A growing number of primary care doctors are discovering that onsite exercise centers are a good “fit” for their patients’ physical health, and for their own fiscal health.

Thanks to a sophisticated, turnkey model called Integrative Health Network (iH3), many more doctors will soon be able to bring exercise centers into their practices. The iH3 model builds bridges between clinicians, patients, and fitness coaches, and makes safe medically-guided exercise accessible to people who might never set a sneakered foot in a commercial fitness club.

The iH3 concept was developed by Dan Lynch, founder and CEO of VisionBridge (www.thevisionbridge.com), a medical fitness company drawing on over 30 years’ experience implementing fitness centers in hospitals and clinics.

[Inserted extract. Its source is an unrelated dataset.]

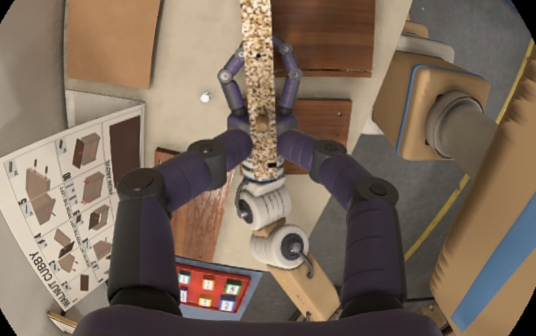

A key feature of iH3 is that it puts credentialed fitness coaches in the role of physician extenders. Not only do coaches assist patients with exercise, they can also monitor adherence with medical therapies, teach stress management, give nutrition guidance, gather vital signs like blood pressure, body mass index, finger stick glucose and lipid measurements. In short, they can do a lot of the ancillary, relationship-building that, sadly, has been squeezed out of primary care.

The coaches are health educators, exercise physiologists and clinical nutritionists, who receive special training in how to interface with physicians and other medical professionals. “Fitness instructors can see so many more patients per day than can a doctor,” said Mr. Lynch, noting that some centers he’s built serve more than 1,000 clients per day.

Smart Machines, Safer Workouts

The other cornerstone of the iH3 model is a radiofrequency identification (RFID) system that enables doctors to encode specific exercise programs onto each patient’s “Smart Key.” The patient then uses the key to program state of the art exercise machines made by a company called TechnoGym (www.technogym.com). The data on the key sets the machines for the right number of reps, tensions, weights, calorie burn targets, speeds and run times.

The system also records a host of patient vital signs and biometrics as they work out, and these are fed back to the doctors. One can quickly amass a large volume of data to track each patient’s progress, and guide further therapy.

“The goal is really to help patients practice good health habits, which include exercise, smoking cessation, careful management of pharmacotherapy, good nutrition. We also want to track improvement. With this technology, we can connect directly to the patient’s electronic medical record and/or provide paper reports. It all feeds back to the doctor,” Mr. Lynch told Holistic Primary Care.

Flexible Options; Healthy Revenue

An iH3 fitness center can create a strong monthly revenue stream for prevention-minded primary care doctors. Patient-members pay a monthly fee, which is on par with or often lower than fees at boutique health clubs. Because it is a purely retail business in the sense that neither patient nor physician bills 3rd party insurance, the fitness centers are not subject to Stark regulations. These laws, prohibiting self-referral, only apply to reimbursed services.

VisionBridge has flexible business platforms: in one arrangement, a physician or physicians’ group can own the iH3 center outright, whether part of their main clinic or at a free-standing site. VisionBridge, functioning as a partner, provides the TechnoGym machines, RFID technology, marketing and management guidance, and training for fitness coaches.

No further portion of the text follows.